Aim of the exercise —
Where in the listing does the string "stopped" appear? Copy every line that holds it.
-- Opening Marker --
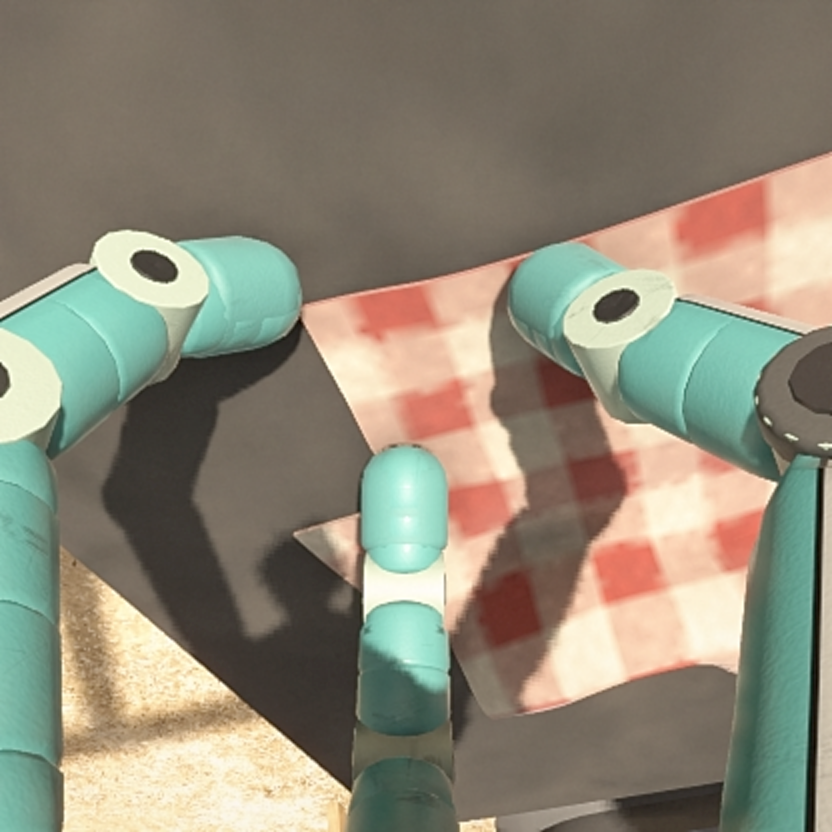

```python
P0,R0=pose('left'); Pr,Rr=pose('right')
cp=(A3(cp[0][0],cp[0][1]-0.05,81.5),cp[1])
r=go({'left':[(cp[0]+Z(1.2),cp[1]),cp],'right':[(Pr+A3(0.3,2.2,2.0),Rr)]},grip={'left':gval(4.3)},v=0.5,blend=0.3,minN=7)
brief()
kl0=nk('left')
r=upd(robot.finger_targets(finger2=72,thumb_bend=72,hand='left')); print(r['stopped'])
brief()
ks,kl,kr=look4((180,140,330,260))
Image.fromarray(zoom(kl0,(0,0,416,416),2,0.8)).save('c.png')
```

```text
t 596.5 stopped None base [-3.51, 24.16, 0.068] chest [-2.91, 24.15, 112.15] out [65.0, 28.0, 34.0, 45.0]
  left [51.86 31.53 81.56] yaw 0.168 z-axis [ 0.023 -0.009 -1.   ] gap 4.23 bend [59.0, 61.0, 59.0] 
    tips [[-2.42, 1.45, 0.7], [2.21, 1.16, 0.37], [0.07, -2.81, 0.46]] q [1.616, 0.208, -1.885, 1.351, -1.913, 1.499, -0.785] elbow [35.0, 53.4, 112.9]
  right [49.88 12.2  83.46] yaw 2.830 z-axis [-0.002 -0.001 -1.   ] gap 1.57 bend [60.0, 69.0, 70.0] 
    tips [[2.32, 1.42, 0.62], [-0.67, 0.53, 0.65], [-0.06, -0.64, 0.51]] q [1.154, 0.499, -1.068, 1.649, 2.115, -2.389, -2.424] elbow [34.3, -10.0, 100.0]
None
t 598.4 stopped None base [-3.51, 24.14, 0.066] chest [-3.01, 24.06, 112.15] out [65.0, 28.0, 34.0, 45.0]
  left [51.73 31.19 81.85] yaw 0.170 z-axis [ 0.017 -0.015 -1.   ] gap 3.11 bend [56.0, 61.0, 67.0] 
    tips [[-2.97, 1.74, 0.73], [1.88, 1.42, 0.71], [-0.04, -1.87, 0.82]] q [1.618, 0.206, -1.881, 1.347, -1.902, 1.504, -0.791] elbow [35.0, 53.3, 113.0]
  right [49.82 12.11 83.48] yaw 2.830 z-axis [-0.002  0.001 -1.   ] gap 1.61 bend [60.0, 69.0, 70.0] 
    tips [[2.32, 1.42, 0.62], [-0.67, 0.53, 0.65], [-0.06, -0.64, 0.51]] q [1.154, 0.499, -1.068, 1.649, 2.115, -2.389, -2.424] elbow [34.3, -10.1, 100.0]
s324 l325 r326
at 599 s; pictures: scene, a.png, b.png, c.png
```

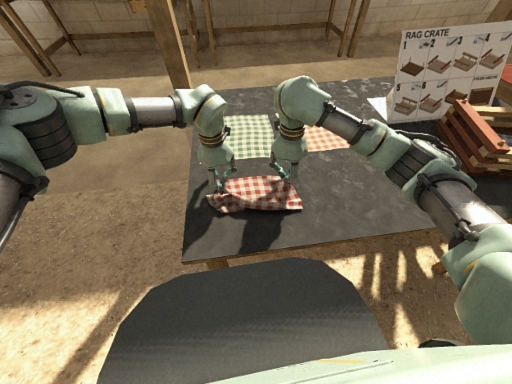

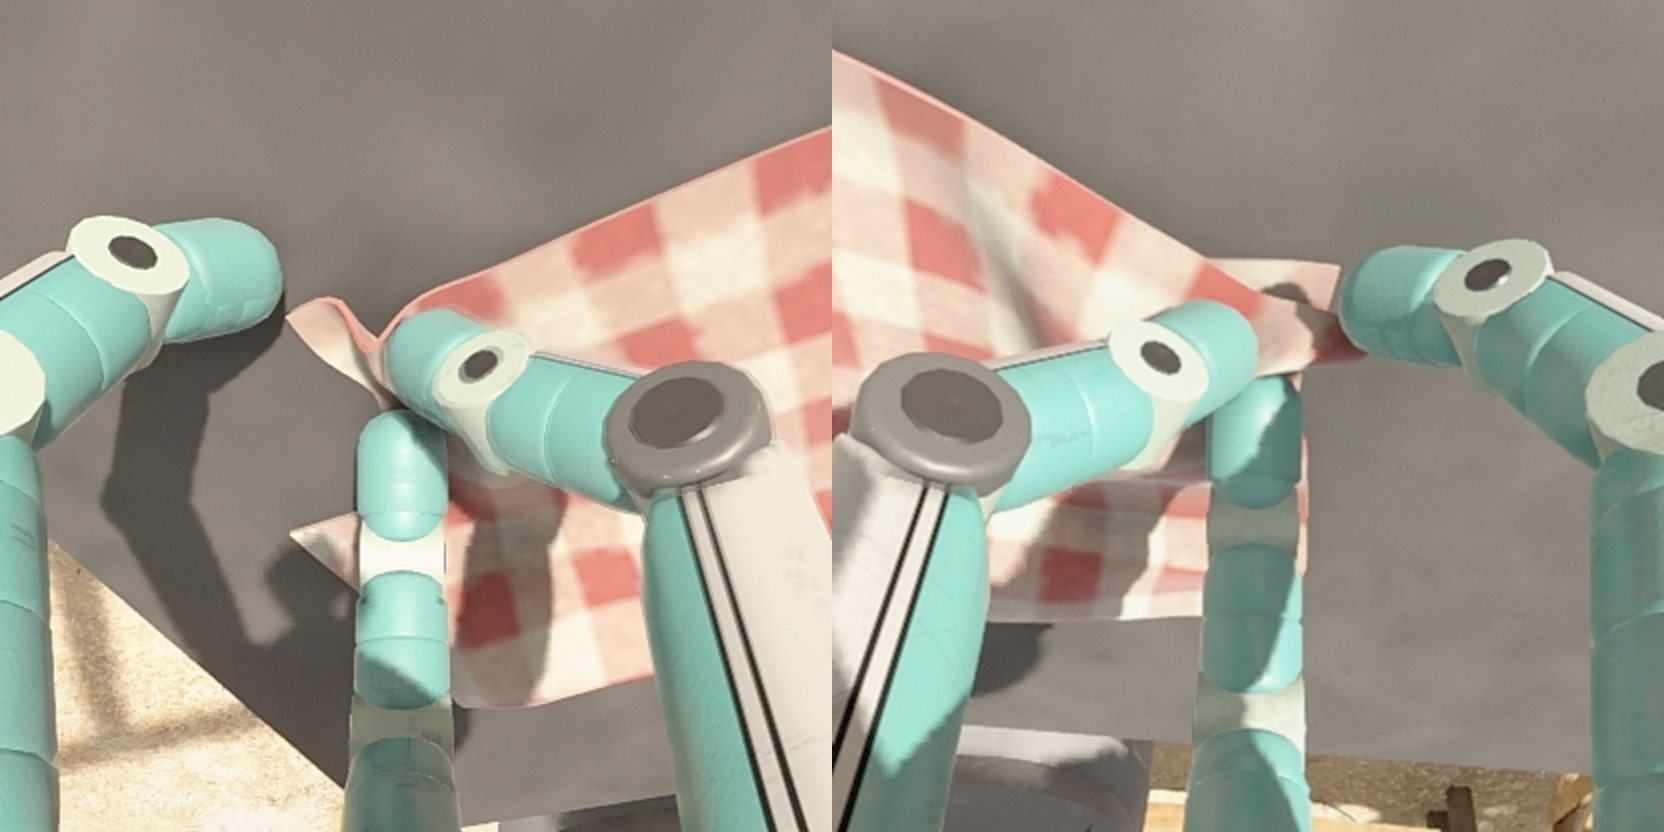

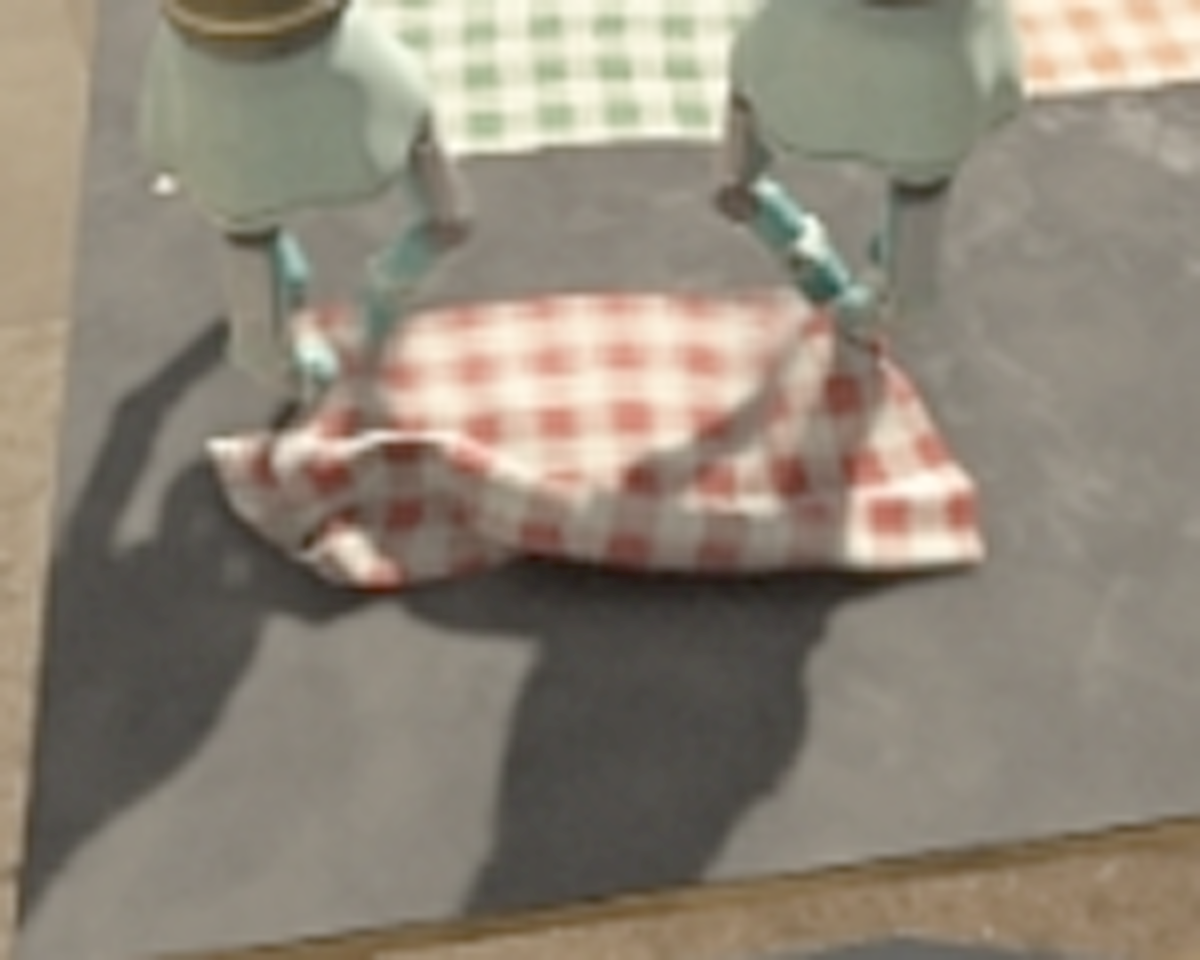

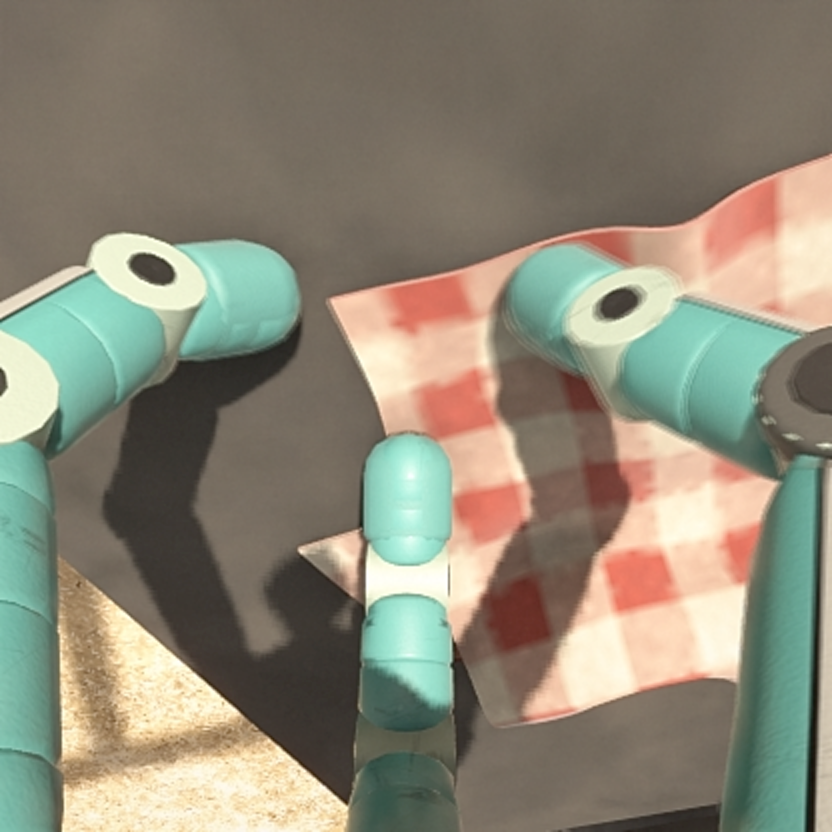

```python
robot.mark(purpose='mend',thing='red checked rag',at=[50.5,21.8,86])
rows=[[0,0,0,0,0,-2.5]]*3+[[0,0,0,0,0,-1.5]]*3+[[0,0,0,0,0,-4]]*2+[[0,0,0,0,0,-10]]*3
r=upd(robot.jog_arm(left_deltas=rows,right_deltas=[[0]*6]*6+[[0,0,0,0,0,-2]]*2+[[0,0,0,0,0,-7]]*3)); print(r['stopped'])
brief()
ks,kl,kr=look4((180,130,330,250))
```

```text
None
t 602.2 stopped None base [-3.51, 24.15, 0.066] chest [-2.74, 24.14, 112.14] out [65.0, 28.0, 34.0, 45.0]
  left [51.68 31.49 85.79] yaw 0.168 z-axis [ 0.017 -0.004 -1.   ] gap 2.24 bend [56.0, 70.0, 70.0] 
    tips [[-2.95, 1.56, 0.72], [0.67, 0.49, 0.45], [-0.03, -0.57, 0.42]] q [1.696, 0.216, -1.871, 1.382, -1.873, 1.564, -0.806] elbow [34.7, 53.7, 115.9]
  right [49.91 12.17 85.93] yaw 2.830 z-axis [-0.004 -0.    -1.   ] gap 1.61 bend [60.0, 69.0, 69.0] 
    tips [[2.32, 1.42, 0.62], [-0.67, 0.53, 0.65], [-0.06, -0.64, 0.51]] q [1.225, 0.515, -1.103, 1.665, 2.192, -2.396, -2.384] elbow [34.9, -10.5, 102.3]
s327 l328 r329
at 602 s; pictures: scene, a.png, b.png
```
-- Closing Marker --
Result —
r=upd(robot.finger_targets(finger2=72,thumb_bend=72,hand='left')); print(r['stopped'])
t 596.5 stopped None base [-3.51, 24.16, 0.068] chest [-2.91, 24.15, 112.15] out [65.0, 28.0, 34.0, 45.0]
t 598.4 stopped None base [-3.51, 24.14, 0.066] chest [-3.01, 24.06, 112.15] out [65.0, 28.0, 34.0, 45.0]
r=upd(robot.jog_arm(left_deltas=rows,right_deltas=[[0]*6]*6+[[0,0,0,0,0,-2]]*2+[[0,0,0,0,0,-7]]*3)); print(r['stopped'])
t 602.2 stopped None base [-3.51, 24.15, 0.066] chest [-2.74, 24.14, 112.14] out [65.0, 28.0, 34.0, 45.0]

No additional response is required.